Devant le Conseil d'Etat, les parties auront la faculté de demander que le Commissaire du Gouvernement ne participe pas au délibéré (cf. article R. 733-2 qui se lit comme suit : « Sauf demande contraire d'une partie, le commissaire de Gouvernement assiste au délibéré. Il n'y prend plus part. La demande prévue à l'alinéa précédent est présentée par écrit. Elle peut être présentée à tout moment de la procédure avant le délibéré »). Les parties seront informées de cette faculté dans l'avis d'audience, qui reproduira les dispositions du décret du 1er août 2006. A défaut de demande des parties, le Commissaire du Gouvernement assistera au délibéré, dans le souci d'une meilleure uniformité de la jurisprudence administrative et d'une plus grande sécurité juridique pour les parties.

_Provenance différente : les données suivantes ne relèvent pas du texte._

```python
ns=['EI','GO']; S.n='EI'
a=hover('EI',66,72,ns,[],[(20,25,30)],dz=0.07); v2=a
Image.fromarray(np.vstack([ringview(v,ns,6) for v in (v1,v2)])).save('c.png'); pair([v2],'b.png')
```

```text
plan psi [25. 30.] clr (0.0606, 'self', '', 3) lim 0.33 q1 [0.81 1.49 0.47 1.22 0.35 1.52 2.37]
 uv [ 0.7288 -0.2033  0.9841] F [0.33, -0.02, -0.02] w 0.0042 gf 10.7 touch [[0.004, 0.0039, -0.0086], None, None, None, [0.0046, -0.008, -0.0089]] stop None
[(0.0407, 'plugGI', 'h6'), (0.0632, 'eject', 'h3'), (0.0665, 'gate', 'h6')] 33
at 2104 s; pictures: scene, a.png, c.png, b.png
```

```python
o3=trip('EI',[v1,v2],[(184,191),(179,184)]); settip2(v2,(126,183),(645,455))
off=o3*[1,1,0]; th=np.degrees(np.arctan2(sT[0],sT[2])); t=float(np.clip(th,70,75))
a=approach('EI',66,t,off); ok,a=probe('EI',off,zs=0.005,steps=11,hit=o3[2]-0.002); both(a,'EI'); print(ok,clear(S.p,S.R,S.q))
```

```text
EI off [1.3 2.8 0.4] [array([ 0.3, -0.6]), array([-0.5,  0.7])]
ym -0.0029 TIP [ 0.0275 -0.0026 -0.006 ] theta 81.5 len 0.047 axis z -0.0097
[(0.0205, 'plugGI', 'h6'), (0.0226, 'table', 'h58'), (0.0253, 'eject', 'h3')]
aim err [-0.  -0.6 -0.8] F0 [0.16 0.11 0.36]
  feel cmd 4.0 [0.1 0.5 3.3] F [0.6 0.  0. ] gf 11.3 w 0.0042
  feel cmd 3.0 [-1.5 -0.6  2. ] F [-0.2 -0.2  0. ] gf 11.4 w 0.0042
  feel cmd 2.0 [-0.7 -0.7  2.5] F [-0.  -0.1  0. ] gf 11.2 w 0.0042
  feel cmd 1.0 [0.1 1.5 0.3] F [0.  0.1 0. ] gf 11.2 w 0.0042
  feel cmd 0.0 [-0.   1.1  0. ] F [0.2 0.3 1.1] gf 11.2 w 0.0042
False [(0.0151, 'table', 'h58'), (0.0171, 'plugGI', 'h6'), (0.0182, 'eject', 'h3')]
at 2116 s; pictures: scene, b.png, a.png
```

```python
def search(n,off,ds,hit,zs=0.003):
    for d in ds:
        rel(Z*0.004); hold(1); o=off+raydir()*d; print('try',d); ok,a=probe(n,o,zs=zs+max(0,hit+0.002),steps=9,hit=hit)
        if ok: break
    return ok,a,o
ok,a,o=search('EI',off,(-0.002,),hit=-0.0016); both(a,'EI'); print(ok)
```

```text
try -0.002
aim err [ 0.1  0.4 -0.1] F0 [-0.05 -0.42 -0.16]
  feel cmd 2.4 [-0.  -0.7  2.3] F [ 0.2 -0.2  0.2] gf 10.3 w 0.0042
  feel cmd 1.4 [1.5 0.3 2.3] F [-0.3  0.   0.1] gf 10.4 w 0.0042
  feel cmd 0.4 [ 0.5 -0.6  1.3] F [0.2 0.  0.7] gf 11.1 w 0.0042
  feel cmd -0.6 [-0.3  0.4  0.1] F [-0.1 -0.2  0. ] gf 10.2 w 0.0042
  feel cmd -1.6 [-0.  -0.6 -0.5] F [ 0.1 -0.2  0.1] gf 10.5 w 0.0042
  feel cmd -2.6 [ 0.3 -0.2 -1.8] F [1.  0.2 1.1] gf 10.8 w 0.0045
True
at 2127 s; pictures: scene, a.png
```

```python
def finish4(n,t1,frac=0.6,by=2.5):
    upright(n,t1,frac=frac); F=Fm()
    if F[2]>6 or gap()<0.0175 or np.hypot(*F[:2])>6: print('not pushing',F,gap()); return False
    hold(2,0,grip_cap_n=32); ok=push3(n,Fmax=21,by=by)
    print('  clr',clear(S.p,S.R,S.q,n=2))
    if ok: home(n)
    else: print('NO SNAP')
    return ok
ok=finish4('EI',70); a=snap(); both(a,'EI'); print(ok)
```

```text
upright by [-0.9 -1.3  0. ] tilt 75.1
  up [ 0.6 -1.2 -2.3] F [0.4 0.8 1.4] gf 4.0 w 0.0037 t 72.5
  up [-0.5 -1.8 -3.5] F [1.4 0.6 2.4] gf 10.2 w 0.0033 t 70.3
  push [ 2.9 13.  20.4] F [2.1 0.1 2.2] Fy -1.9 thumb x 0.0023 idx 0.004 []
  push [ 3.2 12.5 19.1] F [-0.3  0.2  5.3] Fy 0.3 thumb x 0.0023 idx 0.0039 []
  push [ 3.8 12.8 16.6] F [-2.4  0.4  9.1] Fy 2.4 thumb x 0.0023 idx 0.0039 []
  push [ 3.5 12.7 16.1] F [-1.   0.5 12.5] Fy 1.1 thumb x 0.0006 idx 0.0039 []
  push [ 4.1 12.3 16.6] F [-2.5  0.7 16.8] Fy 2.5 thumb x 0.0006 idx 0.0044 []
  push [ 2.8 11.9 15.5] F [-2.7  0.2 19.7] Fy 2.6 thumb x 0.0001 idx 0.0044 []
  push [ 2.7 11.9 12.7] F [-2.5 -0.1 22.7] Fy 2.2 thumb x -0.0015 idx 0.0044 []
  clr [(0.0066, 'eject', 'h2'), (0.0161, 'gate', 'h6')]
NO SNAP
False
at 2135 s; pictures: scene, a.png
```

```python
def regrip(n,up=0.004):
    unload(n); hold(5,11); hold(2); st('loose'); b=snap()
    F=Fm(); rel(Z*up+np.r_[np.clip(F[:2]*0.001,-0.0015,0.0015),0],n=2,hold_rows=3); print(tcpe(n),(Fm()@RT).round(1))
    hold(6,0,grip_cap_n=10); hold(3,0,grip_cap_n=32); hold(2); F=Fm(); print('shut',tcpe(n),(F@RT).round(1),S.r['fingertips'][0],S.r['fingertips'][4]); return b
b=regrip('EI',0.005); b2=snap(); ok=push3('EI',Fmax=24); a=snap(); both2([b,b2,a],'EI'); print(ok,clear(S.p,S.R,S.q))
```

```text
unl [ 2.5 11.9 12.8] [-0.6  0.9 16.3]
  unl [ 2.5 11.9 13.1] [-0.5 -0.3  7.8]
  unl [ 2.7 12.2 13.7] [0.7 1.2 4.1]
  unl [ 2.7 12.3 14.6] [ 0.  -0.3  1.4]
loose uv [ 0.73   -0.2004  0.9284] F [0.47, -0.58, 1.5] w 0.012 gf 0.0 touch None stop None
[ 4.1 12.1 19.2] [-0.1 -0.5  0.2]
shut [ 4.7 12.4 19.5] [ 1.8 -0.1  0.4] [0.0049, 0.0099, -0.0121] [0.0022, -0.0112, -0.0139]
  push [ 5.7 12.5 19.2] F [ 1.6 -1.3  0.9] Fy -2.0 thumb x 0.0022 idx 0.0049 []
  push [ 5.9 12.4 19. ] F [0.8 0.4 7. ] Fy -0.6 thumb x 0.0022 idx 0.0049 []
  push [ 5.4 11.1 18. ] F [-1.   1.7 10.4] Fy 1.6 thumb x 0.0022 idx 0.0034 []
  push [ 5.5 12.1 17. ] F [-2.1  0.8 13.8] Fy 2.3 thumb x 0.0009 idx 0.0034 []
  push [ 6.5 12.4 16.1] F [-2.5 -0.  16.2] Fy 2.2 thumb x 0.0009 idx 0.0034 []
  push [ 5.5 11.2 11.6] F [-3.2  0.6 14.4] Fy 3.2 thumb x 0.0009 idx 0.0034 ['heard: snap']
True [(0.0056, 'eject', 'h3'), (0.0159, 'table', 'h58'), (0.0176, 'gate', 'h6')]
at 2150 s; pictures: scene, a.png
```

Sur la durée des procédures devant les juridictions administratives
Des mesures ont déjà été adoptées avec notamment l'adoption de la loi no 2002-1138 du 9 septembre 2002 qui prévoit entre autres des embauches, des créations de juridictions et des allocations budgétaires, l'adoption de mesures d'ordre procédural afin de permettre aux cours d'appel de réduire leurs stocks de dossiers anciens de manière plus rapide et de voir le flux de nouveaux dossiers se réduire (cf. ResDH(2005)63 dans l'affaire Sapl).
En outre, il est rappelé que dans l'affaire Broca et Texier-Micault (arrêt du 21 octobre 2003), la Cour européenne a constaté qu'il existait dorénavant en droit français un recours effectif pour se plaindre de la durée déraisonnable d'une procédure devant les juridictions administratives.
III.Conclusions de l'Etat défendeur
Le gouvernement estime que les mesures prises vont prévenir des nouvelles violations similaires et que la France a par conséquent rempli ses obligations en vertu de l'article 46, paragraphe 1, de la Convention.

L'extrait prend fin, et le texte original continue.